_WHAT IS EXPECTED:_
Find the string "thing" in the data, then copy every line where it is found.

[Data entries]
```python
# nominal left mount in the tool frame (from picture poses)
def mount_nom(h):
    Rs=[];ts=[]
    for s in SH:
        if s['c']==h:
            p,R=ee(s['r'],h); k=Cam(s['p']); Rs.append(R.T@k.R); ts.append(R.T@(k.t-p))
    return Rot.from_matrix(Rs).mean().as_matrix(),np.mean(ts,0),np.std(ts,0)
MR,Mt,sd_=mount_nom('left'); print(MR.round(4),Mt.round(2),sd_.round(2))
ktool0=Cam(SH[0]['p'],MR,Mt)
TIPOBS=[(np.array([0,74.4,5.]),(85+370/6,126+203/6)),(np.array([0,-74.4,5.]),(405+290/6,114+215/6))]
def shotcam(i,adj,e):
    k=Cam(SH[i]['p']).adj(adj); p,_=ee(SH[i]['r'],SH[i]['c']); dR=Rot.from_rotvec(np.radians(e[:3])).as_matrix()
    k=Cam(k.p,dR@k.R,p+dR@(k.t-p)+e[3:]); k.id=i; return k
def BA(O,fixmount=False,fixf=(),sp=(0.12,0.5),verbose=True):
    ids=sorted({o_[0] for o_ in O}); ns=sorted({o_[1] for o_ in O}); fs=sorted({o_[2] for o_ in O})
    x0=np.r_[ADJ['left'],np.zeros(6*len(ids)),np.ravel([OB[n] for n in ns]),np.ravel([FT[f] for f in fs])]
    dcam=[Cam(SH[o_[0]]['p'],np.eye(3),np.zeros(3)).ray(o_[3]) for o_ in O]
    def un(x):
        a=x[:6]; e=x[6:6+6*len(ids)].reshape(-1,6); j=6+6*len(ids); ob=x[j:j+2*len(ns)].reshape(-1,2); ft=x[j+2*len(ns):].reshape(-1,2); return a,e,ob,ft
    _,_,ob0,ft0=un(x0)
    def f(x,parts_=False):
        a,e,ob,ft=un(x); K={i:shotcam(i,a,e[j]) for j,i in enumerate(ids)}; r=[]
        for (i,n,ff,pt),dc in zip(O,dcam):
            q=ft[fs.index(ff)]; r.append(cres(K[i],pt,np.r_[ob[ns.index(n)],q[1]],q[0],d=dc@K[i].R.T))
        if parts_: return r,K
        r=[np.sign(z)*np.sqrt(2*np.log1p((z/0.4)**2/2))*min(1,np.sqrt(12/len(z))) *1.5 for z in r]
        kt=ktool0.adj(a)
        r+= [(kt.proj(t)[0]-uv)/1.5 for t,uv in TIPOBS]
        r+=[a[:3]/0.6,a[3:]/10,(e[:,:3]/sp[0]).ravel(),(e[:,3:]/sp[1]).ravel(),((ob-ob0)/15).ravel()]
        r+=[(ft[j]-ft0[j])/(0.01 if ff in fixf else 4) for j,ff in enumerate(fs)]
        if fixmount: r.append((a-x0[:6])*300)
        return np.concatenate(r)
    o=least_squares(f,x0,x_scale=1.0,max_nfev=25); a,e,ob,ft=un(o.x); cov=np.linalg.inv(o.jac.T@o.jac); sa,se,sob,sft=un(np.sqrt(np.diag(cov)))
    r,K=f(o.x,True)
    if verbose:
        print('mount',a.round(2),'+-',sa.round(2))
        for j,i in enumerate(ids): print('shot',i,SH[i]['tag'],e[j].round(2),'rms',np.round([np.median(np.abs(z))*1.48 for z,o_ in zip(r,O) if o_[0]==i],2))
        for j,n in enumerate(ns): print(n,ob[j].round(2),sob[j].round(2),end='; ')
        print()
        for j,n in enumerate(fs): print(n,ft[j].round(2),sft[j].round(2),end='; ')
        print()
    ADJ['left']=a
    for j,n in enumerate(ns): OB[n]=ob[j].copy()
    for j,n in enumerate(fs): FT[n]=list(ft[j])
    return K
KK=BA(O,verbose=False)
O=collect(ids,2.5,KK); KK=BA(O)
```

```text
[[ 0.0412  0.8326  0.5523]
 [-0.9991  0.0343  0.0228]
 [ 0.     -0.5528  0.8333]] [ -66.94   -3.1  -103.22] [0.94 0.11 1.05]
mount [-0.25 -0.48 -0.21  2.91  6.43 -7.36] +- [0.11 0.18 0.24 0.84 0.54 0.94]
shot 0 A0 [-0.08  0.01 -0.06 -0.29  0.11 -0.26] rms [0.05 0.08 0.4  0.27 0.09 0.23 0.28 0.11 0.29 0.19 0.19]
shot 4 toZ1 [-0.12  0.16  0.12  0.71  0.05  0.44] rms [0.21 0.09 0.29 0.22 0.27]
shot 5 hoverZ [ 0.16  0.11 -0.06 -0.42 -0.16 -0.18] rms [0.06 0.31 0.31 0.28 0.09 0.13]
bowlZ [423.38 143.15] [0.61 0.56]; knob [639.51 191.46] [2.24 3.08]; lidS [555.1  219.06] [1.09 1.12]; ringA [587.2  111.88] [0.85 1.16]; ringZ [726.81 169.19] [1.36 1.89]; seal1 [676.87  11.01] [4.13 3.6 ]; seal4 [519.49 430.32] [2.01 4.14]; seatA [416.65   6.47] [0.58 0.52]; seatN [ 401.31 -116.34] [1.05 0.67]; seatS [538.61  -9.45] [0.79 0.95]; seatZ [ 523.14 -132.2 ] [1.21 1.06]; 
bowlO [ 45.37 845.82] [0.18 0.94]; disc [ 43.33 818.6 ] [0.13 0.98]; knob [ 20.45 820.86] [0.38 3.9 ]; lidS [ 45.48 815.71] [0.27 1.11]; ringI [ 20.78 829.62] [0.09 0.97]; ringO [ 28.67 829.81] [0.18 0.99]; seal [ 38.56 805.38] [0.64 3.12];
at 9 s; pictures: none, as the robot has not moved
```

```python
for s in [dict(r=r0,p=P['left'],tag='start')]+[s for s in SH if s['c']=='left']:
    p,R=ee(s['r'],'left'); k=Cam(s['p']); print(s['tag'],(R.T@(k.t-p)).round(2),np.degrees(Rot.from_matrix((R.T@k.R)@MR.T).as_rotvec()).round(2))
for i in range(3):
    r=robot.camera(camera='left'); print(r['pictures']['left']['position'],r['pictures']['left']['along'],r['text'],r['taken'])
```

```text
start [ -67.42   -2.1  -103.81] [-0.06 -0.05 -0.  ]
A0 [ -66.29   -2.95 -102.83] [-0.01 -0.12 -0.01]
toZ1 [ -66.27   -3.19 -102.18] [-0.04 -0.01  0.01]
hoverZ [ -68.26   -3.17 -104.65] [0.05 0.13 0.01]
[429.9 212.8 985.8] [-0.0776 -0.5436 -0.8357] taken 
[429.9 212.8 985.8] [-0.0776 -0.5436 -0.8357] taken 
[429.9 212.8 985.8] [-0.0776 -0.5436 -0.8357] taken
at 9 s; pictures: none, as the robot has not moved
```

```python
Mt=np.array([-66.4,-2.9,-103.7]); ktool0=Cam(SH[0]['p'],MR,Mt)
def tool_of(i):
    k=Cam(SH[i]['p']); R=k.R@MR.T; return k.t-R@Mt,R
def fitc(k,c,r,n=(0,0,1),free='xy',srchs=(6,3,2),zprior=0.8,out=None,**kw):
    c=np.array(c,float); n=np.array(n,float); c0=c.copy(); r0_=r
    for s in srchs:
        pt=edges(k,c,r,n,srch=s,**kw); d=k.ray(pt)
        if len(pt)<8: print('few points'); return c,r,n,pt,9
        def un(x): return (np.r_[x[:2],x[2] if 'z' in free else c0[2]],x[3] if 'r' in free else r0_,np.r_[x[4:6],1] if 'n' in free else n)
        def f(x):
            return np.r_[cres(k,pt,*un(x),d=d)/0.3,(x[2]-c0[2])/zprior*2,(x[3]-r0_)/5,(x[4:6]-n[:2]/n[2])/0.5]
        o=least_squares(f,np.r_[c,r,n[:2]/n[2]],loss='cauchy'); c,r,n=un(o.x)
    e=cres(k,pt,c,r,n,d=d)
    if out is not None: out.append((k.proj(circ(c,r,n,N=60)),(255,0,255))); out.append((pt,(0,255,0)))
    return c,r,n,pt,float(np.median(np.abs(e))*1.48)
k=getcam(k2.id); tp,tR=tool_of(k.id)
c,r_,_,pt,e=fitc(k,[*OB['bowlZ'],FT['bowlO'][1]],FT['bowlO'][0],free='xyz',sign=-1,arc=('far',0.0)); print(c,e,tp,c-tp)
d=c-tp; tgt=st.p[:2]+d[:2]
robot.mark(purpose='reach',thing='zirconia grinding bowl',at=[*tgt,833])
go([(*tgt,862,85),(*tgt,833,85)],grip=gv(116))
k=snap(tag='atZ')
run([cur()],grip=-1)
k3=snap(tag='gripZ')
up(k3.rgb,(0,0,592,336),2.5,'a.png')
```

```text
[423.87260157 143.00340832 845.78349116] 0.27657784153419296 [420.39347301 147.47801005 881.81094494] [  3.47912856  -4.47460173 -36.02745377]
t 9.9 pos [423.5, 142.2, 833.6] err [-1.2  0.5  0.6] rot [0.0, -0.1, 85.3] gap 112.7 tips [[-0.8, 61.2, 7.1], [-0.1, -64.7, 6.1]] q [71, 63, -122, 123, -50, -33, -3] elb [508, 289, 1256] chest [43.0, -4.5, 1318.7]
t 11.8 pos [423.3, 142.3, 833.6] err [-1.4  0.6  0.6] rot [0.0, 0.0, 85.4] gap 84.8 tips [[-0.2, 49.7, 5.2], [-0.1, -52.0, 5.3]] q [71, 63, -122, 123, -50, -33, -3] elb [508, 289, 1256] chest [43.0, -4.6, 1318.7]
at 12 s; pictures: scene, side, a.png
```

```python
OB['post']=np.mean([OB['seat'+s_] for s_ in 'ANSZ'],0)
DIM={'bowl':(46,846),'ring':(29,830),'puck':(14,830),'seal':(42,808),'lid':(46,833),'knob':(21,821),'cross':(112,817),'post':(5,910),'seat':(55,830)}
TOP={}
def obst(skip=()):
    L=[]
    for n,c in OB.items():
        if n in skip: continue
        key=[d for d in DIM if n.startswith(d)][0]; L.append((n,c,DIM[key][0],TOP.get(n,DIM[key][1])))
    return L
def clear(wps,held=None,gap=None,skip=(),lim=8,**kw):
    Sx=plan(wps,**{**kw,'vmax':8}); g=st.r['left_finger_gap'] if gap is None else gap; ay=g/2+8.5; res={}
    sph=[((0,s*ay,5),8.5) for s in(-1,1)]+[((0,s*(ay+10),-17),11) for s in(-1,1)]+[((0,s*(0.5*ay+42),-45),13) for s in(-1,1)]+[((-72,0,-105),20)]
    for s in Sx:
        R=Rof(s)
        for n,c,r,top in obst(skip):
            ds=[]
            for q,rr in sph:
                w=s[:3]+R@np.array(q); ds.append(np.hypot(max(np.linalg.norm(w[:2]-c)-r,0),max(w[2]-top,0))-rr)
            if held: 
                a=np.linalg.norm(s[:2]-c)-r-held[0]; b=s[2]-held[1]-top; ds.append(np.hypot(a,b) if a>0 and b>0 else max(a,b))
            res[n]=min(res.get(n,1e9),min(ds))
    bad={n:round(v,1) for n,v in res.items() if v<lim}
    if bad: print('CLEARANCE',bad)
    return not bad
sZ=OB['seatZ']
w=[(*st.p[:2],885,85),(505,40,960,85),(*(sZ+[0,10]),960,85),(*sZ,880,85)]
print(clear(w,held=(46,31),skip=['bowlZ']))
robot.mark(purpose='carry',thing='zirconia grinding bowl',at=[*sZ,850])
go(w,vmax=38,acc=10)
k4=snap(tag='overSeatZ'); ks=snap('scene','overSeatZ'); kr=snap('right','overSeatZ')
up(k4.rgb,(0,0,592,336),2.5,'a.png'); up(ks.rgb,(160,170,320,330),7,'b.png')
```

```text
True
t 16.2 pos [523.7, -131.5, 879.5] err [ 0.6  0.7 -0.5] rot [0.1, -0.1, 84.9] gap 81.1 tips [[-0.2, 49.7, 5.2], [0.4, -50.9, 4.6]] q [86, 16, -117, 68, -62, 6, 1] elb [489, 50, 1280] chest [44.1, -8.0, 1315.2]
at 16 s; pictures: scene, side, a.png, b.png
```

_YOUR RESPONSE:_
robot.mark(purpose='reach',thing='zirconia grinding bowl',at=[*tgt,833])
robot.mark(purpose='carry',thing='zirconia grinding bowl',at=[*sZ,850])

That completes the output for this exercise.